We are thus transported from Alexandria to Hippo, and the discussion which was to have proved the Platonism of our church, ends in the discovery of an opposite doctrine.
-
As Mr. J. enters upon this part of his work, he seems to be conscious of something unusually dignified and important.
'I am now advancing to the second object of this essay, in which I am to consider how far the doctrines of the Alexandrian school and the opinions of St. Austin* have contributed to stain the purity of Protestant belief.' p. 30.

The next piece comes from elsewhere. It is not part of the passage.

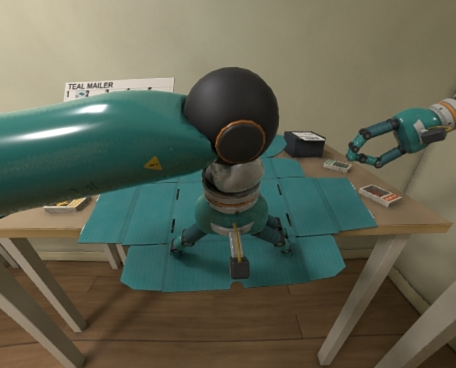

His conduct of this part of his argument, however, is worse than that of the former. There, as the reader has seen, we have only to smile at the absurdity of a literary parade wholly irrelevant to the subject; but here we have to lament an attempt—feeble indeed—on the church and the cause of inspiration together.
-
Mr. J. travels Homerically. We have traced him from Alexandria to Hippo. His next stage is to Geneva; finally, he alights in England.
'Our venerable reformers had no sooner separated the purer part of the stream from the surrounding pollution, and consigned it to a reservoir, [277] than predestination, like the wild boar in Virgil, rushed into the receptacle.' p.30.
He attributes this mischief to the return of our divines 'from Geneva, at the death of Queen Mary, where they had imbibed the severer doctrines of Calvin;' and he complains, in language rather unsuitable to a convert, that the articles of a church, which, notwithstanding, he prefers to all others, are calculated to diffuse 'gloomy and desponding ideas, which suit better the ritual of nightly sorcerers, than the benevolent system of the Son of God!'—p. 51. Good words, Mr. J.—But we shall restrain our feelings, and proceed.
-
In tracing the descent of the obnoxious doctrine here imputed to the church, which he has adopted after the exercise of his 'most deliberate judgment,' it was the business of Mr. J. to prove, that the 17th article contains the doctrine of Calvin, and that the doctrine of Calvin is that of St. Austin. He has done neither. We must therefore take the liberty of reminding him, that there are points of essential difference between these writers; and that, in his later and more mature works, Austin maintained opinions which can by no means be reconciled with the system of Calvin. We must hint to him too, that if he will faithfully compare the third book of Calvin's Institutes with the article in question, he can hardly fail to observe the important difference of their respective doctrines. Till this be done, we will not argue the question with him. Let him therefore set about another pamphlet of 50 or 60 pages. Thirty of them may be employed in giving an introductory account of any thing he pleases, the School of Athens, or the British Institute; and in the short remainder, let him discuss those great and momentous subjects which wisdom, and learning, and piety have not yet exhausted in the numerous volumes which have been dedicated to the profound enquiry.
-
There is, however, a certain part of Mr. J.'s objection which must, at all events, be noticed, on account of the discredit which it attempts to throw on an important doctrine of scripture. His primary quarrel, then, is neither with Calvin, nor Austin, but with St. Paul; and it appears that the foundation of the doctrine contained in the 17th article—a doctrine 'better suited to the ritual of nightly sorcerers than to the benevolent system of the Son of God,' is laid in the Epistle to the Romans! Determined, therefore, as Mr. J. is on the correction of the article, and stating, as he does, that the predestination of the happiness of those, whose 'love God foreknew,' was first asserted in the Epistle, ch. viii. v. 29, he wishes us to believe that the sacred writer has thus expressed himself without the authority of the Divine Spirit!— [278]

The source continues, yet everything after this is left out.